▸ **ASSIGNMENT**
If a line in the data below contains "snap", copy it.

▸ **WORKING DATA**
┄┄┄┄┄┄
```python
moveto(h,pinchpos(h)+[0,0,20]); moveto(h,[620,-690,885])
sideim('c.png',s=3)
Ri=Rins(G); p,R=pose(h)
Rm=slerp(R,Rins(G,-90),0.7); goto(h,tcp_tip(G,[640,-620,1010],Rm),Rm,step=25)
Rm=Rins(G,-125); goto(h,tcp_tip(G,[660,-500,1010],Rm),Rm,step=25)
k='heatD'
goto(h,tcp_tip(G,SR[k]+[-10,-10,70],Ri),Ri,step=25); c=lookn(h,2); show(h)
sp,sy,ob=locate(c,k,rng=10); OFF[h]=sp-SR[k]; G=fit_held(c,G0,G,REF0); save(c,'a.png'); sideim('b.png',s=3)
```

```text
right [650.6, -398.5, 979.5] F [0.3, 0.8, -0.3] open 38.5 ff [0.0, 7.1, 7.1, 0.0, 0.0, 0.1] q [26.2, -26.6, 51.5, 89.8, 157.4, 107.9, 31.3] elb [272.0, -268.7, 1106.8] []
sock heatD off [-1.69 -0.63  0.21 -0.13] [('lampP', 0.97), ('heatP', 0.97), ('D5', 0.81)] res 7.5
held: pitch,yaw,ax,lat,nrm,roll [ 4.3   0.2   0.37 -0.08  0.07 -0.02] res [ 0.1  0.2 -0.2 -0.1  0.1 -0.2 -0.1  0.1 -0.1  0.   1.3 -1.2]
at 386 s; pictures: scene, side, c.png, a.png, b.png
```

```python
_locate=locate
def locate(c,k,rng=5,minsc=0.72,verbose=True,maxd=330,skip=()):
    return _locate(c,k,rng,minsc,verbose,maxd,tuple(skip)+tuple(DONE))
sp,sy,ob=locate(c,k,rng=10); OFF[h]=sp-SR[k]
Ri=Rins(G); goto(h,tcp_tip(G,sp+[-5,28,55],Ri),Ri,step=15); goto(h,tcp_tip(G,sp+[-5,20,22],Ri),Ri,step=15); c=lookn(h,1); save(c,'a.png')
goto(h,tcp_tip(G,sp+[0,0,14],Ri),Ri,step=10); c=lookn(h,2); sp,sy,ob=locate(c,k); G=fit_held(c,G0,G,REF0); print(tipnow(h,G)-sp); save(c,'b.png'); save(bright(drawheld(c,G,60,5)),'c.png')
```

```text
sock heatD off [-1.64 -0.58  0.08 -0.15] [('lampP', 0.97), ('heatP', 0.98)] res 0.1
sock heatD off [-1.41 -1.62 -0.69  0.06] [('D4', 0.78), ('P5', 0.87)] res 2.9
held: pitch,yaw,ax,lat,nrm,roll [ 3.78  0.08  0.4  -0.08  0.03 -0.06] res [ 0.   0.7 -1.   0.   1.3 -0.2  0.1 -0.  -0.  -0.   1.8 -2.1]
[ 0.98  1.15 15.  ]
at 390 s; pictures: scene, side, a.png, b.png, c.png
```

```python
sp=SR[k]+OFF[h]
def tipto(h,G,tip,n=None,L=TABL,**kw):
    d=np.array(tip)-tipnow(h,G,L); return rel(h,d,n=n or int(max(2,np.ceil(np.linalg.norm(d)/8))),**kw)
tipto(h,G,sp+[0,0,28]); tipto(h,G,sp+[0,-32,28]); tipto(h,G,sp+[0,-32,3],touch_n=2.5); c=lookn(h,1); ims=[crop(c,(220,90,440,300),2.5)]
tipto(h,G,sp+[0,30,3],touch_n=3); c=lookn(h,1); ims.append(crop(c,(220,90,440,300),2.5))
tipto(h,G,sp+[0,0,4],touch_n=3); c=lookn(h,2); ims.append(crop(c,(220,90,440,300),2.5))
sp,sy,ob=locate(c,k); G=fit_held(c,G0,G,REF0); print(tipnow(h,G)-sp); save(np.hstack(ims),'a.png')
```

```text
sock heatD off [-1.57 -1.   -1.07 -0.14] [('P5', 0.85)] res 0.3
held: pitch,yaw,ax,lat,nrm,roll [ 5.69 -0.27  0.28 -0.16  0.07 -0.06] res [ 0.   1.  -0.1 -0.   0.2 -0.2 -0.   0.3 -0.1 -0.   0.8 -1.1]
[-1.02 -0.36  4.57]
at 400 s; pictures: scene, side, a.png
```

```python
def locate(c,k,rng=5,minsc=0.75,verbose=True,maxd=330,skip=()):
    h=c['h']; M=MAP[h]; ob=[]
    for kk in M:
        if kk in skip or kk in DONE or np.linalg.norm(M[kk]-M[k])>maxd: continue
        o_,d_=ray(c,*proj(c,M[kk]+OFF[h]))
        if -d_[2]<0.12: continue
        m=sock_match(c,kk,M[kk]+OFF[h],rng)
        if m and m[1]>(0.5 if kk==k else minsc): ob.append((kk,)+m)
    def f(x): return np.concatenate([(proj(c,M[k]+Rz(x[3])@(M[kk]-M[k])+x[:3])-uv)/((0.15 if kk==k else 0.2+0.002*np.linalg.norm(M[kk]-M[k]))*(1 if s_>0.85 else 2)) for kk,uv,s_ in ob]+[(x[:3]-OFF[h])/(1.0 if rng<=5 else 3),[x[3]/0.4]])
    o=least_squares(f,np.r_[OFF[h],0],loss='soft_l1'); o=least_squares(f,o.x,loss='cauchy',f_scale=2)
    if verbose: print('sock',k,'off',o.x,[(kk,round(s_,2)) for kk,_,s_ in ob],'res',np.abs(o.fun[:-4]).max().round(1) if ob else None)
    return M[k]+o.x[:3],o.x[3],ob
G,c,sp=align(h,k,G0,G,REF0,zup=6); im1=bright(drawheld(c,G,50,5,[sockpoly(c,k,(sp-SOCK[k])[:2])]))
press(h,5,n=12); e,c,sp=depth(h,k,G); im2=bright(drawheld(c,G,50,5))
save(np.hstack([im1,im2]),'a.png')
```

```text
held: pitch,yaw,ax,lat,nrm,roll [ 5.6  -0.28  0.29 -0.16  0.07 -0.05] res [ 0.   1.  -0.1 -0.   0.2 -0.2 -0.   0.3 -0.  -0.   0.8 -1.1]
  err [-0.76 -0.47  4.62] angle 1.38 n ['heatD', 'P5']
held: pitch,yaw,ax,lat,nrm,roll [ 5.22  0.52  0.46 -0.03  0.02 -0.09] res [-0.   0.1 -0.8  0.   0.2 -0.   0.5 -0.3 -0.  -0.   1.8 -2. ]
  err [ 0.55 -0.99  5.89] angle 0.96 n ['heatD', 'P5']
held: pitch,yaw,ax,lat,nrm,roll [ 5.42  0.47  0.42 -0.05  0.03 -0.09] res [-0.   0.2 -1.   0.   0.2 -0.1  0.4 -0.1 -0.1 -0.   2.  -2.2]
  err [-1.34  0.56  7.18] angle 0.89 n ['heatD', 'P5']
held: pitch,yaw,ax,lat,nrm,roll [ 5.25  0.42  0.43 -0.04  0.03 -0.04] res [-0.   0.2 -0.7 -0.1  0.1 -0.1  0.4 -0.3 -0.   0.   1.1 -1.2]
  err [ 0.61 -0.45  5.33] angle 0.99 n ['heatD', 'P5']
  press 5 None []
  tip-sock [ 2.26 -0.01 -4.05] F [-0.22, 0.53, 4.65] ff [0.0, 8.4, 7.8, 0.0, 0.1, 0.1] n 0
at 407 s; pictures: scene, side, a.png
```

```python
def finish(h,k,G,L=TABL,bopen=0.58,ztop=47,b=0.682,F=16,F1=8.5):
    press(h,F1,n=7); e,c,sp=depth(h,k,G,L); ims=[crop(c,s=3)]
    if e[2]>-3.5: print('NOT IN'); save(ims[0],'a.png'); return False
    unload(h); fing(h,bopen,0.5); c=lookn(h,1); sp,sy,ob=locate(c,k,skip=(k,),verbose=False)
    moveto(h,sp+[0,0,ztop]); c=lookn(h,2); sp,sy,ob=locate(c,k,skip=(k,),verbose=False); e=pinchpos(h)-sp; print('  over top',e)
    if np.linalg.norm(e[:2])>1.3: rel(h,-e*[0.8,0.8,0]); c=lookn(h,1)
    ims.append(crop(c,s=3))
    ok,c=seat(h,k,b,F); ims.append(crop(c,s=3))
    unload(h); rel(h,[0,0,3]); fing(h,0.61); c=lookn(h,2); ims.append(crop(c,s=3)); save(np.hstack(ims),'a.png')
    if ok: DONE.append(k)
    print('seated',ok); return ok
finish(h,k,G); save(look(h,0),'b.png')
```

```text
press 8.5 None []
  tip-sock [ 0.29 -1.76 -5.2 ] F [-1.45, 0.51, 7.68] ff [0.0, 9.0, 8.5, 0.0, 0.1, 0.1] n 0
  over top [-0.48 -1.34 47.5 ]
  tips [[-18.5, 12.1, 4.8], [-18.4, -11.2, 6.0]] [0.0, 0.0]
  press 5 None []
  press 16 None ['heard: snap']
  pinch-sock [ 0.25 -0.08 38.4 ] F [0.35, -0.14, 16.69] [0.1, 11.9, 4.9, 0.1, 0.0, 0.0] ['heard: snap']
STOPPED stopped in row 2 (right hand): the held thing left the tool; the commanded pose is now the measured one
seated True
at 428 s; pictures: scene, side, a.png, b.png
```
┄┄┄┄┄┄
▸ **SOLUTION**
  press 16 None ['heard: snap']
  pinch-sock [ 0.25 -0.08 38.4 ] F [0.35, -0.14, 16.69] [0.1, 11.9, 4.9, 0.1, 0.0, 0.0] ['heard: snap']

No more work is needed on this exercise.